Arriving six years after Tim Burton’s Alice in Wonderland took the box-office by stormthe film ended up earning over a billion dollars despite receiving mixed reviews – the adventures of Wonderland continue with a story that serves both as a prequel and a sequel, in James Bobin’s visually exciting, but rather empty,  Alice Through the Looking Glass.

Three years after sailing around on her late father’s ship, Alice (Wasikowska) returns to London to learn that there has been some significant changes in her mother Helen’s (Duncan) living situation and that, on top of everything else, she is now at risk of losing her father’s ship for good. However, before she gets a chance to deal with the situation at hand, which finds her at direct conflict with her ex-fiancé Hamish Ascot (Bill), Alice is contacted by the caterpillar-turned butterfly Absolem (voiced by the late Alan Rickman) whom she decides to follow through a magic mirror leading to Wonderland.

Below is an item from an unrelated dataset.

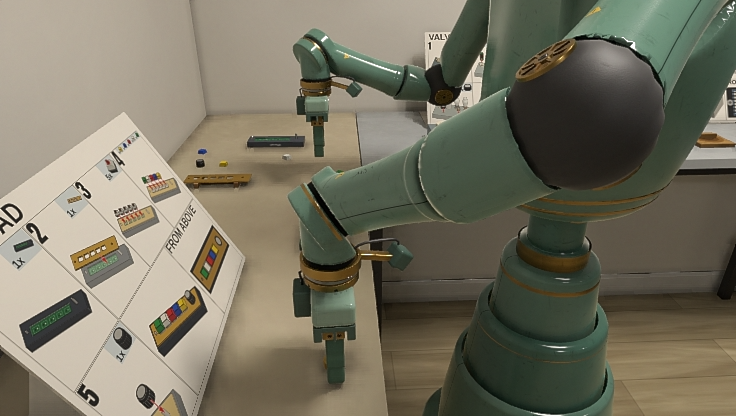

Once there, Alice learns the Mad Hatter (Depp) who, as a result of believing that his family is still alive, has now begun to age rapidly and is slowly dying. Tasked by the White Queen (Hathaway) to save their land by going back in time, Alice decides to pay a visit to Time himself (Cohen); a half-man, half-machine King of clockwork who is not so keen of allowing Alice to use the chromosphere to travel back and save Hatter’s parents from. Refusing to accept defeat, Alice steals the device and sets on her journey, though she soon learns that changing the past doesn’t come without consequences.

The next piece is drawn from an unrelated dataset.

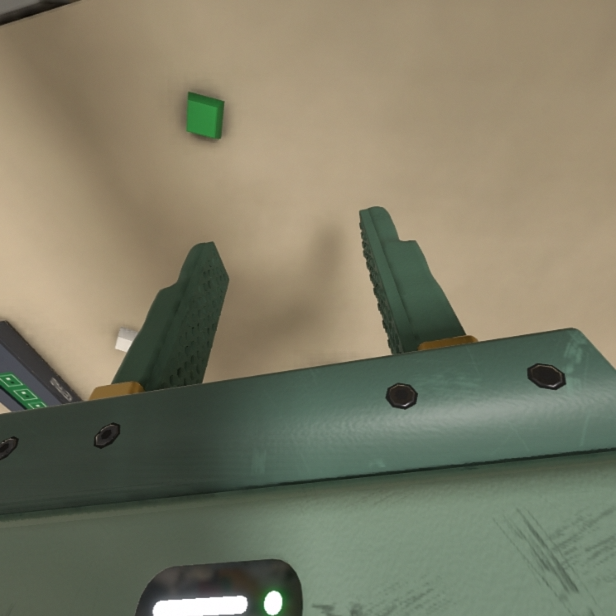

Written by Linda Woolverton and directed by The Muppet’s James Bobin, there’s a significant change in the story’s visual dynamics which finds Tim Burton’s shadowy, gothic style in Alice replaced by a psychedelically vibrant and colourful backdrop that is both pleasing and exciting to watch.  However, unlike the obvious work and creativity put into bringing energy and precise technicalities into its visual – the use of 3D actually pays off – the writing comes off as a lazy.

Woolverton’s screenplay is confusing at times and the characters, despite their whacky and imaginative surroundings, fall surprisingly flat. At twenty-six years of age Wasikowska seems a little too old to be wandering around Wonderland. Although typically weird and zany in their reprising roles, her co-stars Depp, Bonham-Carter and Cohen, fail to rise to the occasion.

Shiny and exciting to look at, Alice Through the Looking Glass is, overall, a disappointing revisit to Wonderland which, despite its best efforts, fails to make a lasting impression. 

Like This? Try

Alice in Wonderland (2010), The Jungle Book (1988), Maleficent (2014)

360 Tip

This is the final voice-over-film from the late Alan Rickman, who passed away some four months before the release.